Given the complex care required by such patients (Mike can neither verbally communicate nor walk), it's remarkable Delta received all five stars in the most recent federal nursing-home quality rating.

Regrettably, the state is not as committed to maintaining quality. In a 1995 article about Delta, The Seattle Times wrote, poignantly, that "[s]ince the medical phenomenon of brain-injury survival is still so new" the state's Medicaid payment rates "haven't yet caught up." Fourteen years later, that's still true.

Even worse, this past session the Legislature — while, paradoxically, sparing its private dining rooms from cuts — reduced Medicaid reimbursement for skilled care at facilities like Delta by $8.67 per patient to an average of $156.37 a day (Delta would be at a scant $133.52).

Properly using an extra $87 billion in Medicaid assistance from the federal stimulus package, most other states maintained, or even increased, nursing-home funding. (Incredibly, neighboring Oregon pays over $50 per day more than Washington). That's solid economics. Because roughly 70 percent of nursing-home costs are labor-tied, reducing payment for them — and surrendering federal matching funds — takes money out of your economy.

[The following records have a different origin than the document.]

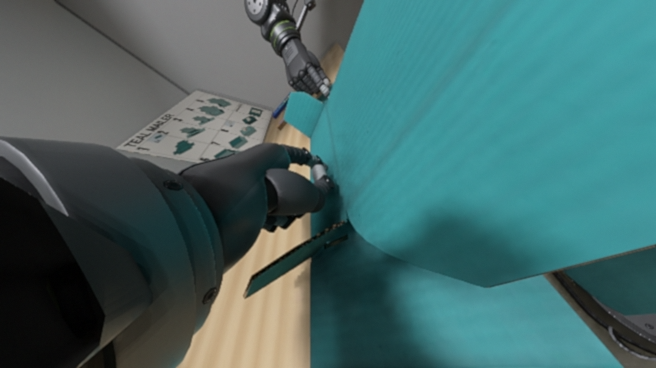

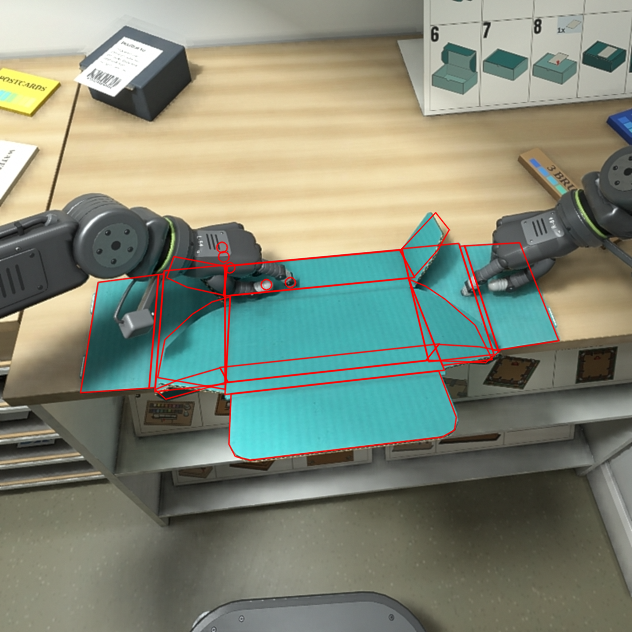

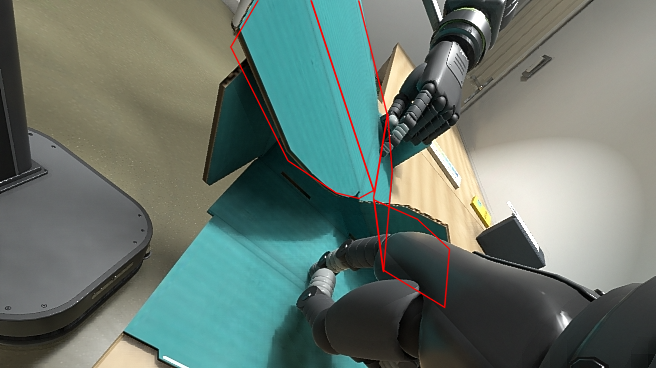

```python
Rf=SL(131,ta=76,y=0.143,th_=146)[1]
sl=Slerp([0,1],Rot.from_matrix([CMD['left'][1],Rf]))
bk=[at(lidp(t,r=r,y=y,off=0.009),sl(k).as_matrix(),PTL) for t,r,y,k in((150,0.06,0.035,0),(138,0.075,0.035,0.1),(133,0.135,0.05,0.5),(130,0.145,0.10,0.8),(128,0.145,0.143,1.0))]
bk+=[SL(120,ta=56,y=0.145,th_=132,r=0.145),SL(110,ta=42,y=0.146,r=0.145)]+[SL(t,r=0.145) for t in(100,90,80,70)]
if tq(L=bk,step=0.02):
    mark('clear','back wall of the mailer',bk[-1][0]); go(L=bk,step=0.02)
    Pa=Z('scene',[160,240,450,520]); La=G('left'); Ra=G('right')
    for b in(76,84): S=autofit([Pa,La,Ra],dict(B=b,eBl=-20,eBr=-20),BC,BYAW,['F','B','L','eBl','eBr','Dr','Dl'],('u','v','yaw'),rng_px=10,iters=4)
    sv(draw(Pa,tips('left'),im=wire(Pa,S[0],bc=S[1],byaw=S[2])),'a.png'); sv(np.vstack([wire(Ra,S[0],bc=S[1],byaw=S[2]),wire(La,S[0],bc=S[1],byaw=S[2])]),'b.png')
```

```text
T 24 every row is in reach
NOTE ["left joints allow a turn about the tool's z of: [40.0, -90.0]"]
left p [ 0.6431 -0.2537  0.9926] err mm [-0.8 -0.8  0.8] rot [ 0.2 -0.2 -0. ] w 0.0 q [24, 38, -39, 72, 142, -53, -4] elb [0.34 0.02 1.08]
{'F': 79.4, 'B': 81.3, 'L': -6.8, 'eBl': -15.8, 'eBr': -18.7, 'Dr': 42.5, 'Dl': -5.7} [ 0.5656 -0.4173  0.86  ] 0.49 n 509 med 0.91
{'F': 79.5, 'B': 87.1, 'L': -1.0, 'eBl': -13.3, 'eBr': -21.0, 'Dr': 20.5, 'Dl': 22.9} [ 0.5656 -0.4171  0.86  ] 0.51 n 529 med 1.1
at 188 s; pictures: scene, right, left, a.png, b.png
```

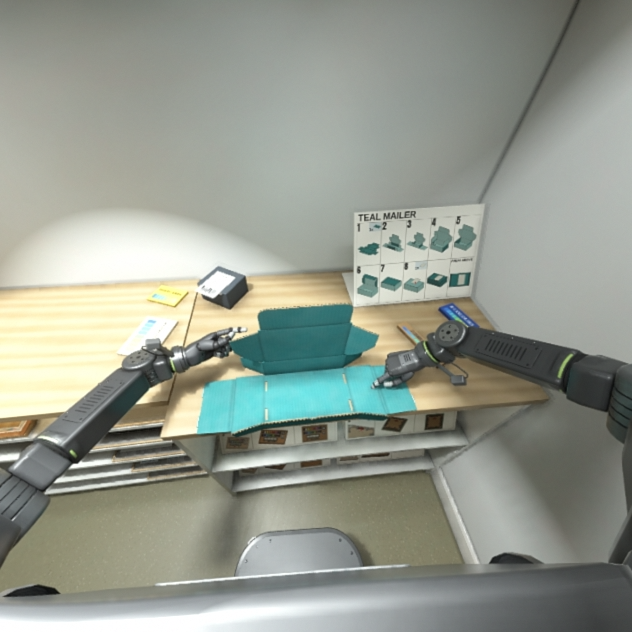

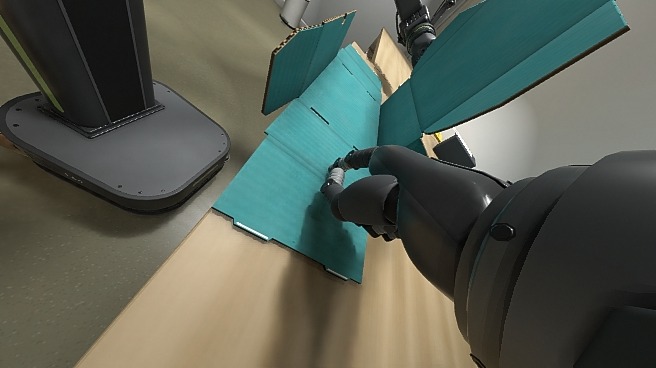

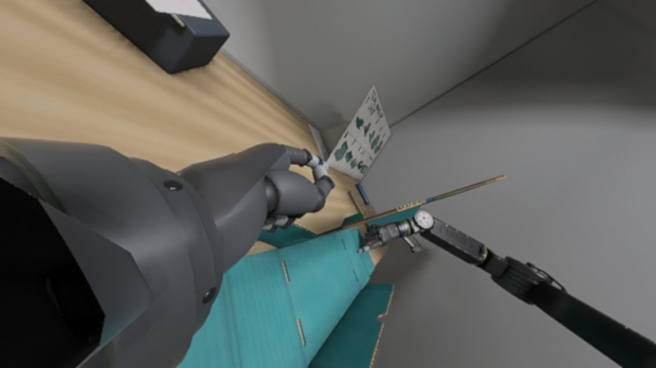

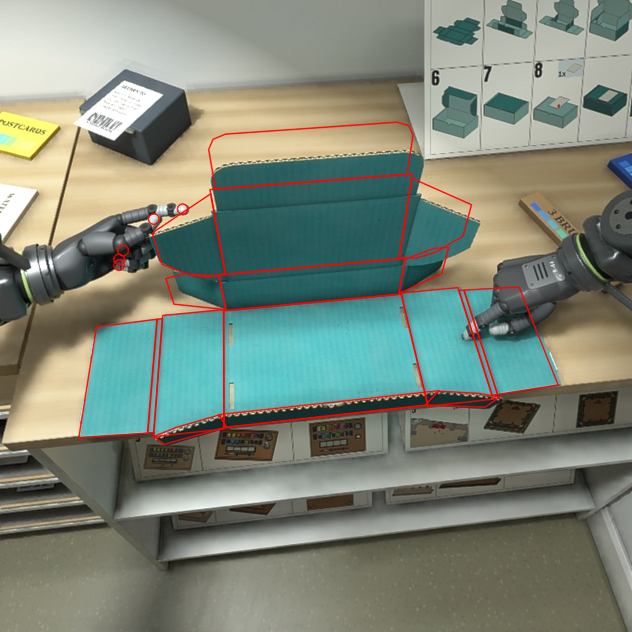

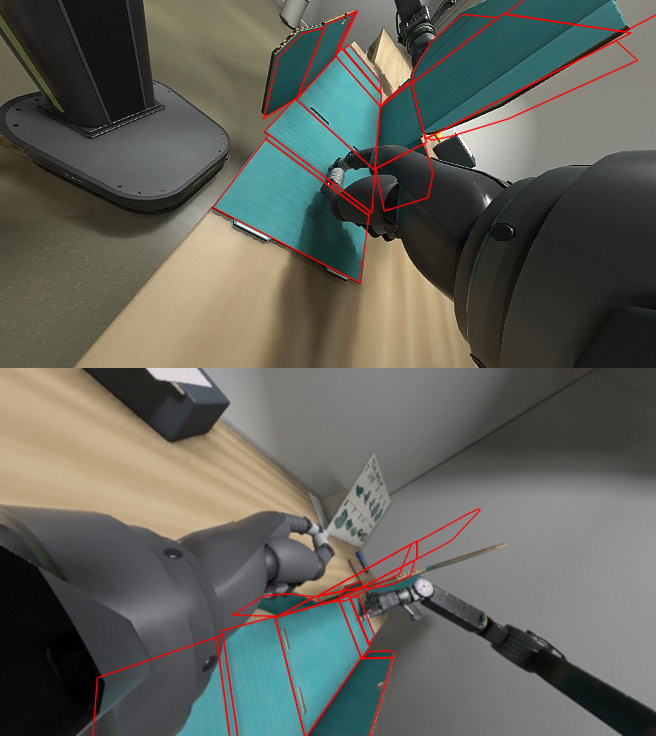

It's ironic that if Mike Walsh had committed a crime, instead of being the victim of one, the state would better fund the care of a citizen like him. The average cost per prison inmate in a medical bed is $163.68 per day — substantially better than what the state nursing home reimbursement will fall to.

Further suffering is signaled by huge federal cuts pending to Medicare. Medicare pays for roughly a tenth of all nursing-home patients, following hospitals stays. Its payments are higher given that post-hospitalization care is more acute. It has long been understood that Medicare payments, along with private-paying patients, cross-subsidize the failure of state governments like Washington's to pay Medicaid costs.

Yet Washington's severe Medicaid cuts may simply foreshadow things to come. Buried in a 439-page federal rule change is the decision to slash Medicare rates effective October 2010. If Congress fails to block this, and the cut is compounded by Medicare cuts in pending health-care-reform legislation, Washington's nursing homes would see daily Medicare payment rates drop by more than 9 percent — an estimated $34.24 per patient.

Unfortunately, this very real threat to the elderly and those with severe disabilities has been lost in the manufactured hysteria over "death panels" and other non-issues.

While hospitals agreed to Medicare cuts in health-care reform assuming they'll make more if all patients are insured, nursing homes, which see little private insurance with over two-thirds of patients on Medicaid, would have no such reprieve.

If Congress allows this to occur, the last thread of the safety net for Washington's most vulnerable will unravel. And Mike Walsh will have fought to live an honorable life — only to see government's neglect force unendurable hardship at the special facility he once dreamed of running.

State Rep. Brendan W. Williams, D-Olympia, represents the 22nd Legislative District.